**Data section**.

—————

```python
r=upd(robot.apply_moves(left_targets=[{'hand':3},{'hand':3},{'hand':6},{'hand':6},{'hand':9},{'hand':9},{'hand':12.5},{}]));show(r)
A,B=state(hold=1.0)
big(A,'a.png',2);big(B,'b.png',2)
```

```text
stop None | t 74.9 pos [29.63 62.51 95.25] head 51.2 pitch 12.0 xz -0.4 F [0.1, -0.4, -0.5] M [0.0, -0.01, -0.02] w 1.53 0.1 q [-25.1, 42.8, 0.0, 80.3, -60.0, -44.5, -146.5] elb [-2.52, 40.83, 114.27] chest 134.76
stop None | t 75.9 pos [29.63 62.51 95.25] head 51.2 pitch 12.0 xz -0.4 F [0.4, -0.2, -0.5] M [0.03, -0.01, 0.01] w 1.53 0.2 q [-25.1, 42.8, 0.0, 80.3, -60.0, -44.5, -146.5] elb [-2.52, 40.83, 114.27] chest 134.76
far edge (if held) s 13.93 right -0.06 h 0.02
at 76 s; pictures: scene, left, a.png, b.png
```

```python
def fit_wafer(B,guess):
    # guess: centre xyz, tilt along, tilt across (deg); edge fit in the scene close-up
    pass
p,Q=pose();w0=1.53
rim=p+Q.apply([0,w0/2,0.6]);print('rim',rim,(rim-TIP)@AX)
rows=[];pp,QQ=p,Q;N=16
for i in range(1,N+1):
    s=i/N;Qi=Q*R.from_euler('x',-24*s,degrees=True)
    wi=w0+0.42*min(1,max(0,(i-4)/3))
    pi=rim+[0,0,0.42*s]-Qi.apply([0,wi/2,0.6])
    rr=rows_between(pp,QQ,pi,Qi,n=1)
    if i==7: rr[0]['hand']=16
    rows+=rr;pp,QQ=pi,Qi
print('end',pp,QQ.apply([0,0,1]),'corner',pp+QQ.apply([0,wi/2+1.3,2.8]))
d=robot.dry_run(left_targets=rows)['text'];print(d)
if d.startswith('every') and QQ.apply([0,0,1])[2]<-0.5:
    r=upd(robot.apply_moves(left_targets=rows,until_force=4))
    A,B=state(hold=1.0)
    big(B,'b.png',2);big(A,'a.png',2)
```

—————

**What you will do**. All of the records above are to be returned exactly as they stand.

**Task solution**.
```python
r=upd(robot.apply_moves(left_targets=[{'hand':3},{'hand':3},{'hand':6},{'hand':6},{'hand':9},{'hand':9},{'hand':12.5},{}]));show(r)
A,B=state(hold=1.0)
big(A,'a.png',2);big(B,'b.png',2)
```

```text
stop None | t 74.9 pos [29.63 62.51 95.25] head 51.2 pitch 12.0 xz -0.4 F [0.1, -0.4, -0.5] M [0.0, -0.01, -0.02] w 1.53 0.1 q [-25.1, 42.8, 0.0, 80.3, -60.0, -44.5, -146.5] elb [-2.52, 40.83, 114.27] chest 134.76
stop None | t 75.9 pos [29.63 62.51 95.25] head 51.2 pitch 12.0 xz -0.4 F [0.4, -0.2, -0.5] M [0.03, -0.01, 0.01] w 1.53 0.2 q [-25.1, 42.8, 0.0, 80.3, -60.0, -44.5, -146.5] elb [-2.52, 40.83, 114.27] chest 134.76
far edge (if held) s 13.93 right -0.06 h 0.02
at 76 s; pictures: scene, left, a.png, b.png
```

```python
def fit_wafer(B,guess):
    # guess: centre xyz, tilt along, tilt across (deg); edge fit in the scene close-up
    pass
p,Q=pose();w0=1.53
rim=p+Q.apply([0,w0/2,0.6]);print('rim',rim,(rim-TIP)@AX)
rows=[];pp,QQ=p,Q;N=16
for i in range(1,N+1):
    s=i/N;Qi=Q*R.from_euler('x',-24*s,degrees=True)
    wi=w0+0.42*min(1,max(0,(i-4)/3))
    pi=rim+[0,0,0.42*s]-Qi.apply([0,wi/2,0.6])
    rr=rows_between(pp,QQ,pi,Qi,n=1)
    if i==7: rr[0]['hand']=16
    rows+=rr;pp,QQ=pi,Qi
print('end',pp,QQ.apply([0,0,1]),'corner',pp+QQ.apply([0,wi/2+1.3,2.8]))
d=robot.dry_run(left_targets=rows)['text'];print(d)
if d.startswith('every') and QQ.apply([0,0,1])[2]<-0.5:
    r=upd(robot.apply_moves(left_targets=rows,until_force=4))
    A,B=state(hold=1.0)
    big(B,'b.png',2);big(A,'a.png',2)
```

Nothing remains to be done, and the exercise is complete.